Not exclusively, but, gun to my head, I'd characterize the Mariners now as being more of an old-school organization. I don't know why someone would threaten me with a gun to get me to say that, but, you know, gun nuts. This is an organization that looks like it leans heavily on scouting, and less heavily on advanced analytics. Which shouldn't be a surprise, since that's how Zduriencik was billed when he was first hired. He was a guy with a hell of a scouting background, and now the organization seems to reflect that.
It's probably not a coincidence that the strength of the Mariners is the farm system and the young talent already on the major-league roster. Tom McNamara and his group have done a hell of a job, and I'm thankful for their existence. Many of the major-league moves have been more questionable, and of course the more recent moves look nothing like moves this front office would've made early on. Not that many of those early moves worked out, but Chone Figgins looked good at the time. Franklin Gutierrez was amazing until he died. Remember how awesome it was when the Mariners traded Carlos Silva for Milton Bradley? Somehow that didn't turn out actually awesome. Sports!

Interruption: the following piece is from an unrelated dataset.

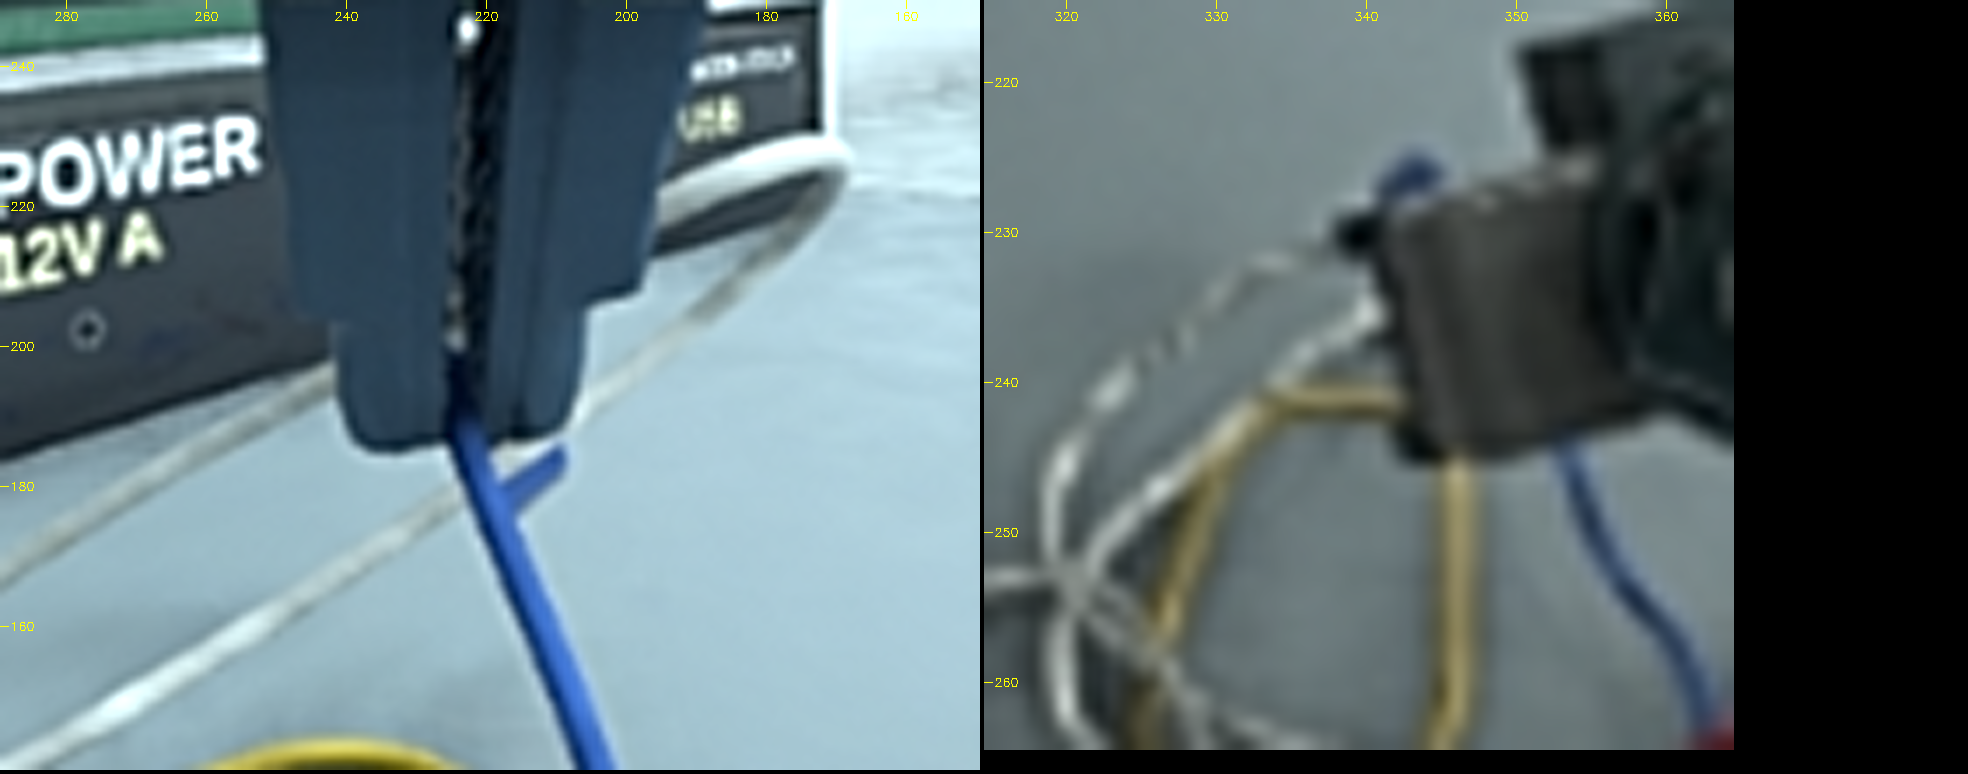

I don't want to sit here and say that Jack Zduriencik has changed. He probably thinks about baseball just about the same as he thought about it years ago. But the Jack Zduriencik front office has changed, because the people around Zduriencik have changed, and because all decisions are group efforts, it makes sense that different people with the organization would lead to different organizational thinking. Zduriencik is only a part of the machine. An important part, but not the only part, and he's always been a scouting type anyway.
Can the Mariners' front office, as it is, lead the team to the playoffs or to a championship? Of course it can. At no point have I asserted that this front office is bad, and recall that the Brian Sabean front office has won championships in two of the last three seasons. The Mariners have a hell of a lot of young talent, and they have the resources to supplement that young talent with older, pricier talent. A little development here, a little luck there, and everyone involved looks like a genius. I don't think the Mariners have baseball's worst front office. Even if they did, the team could still win. It's not all about management, and it's definitely not all about management embracing things like UZR or PITCHf/x or whatever. Just as new-school thinking can fail, old-school thinking can succeed.
Just, understand what the Mariners are, now. Understand what you're talking about when you're talking about the Mariners' front office. This isn't the same front office we all fell in love with immediately after the end of the Bill Bavasi era. A couple of the guys are the same, including the main guy, and I'm not saying this front office is worse. It's just different, so we shouldn't be surprised when it acts differently.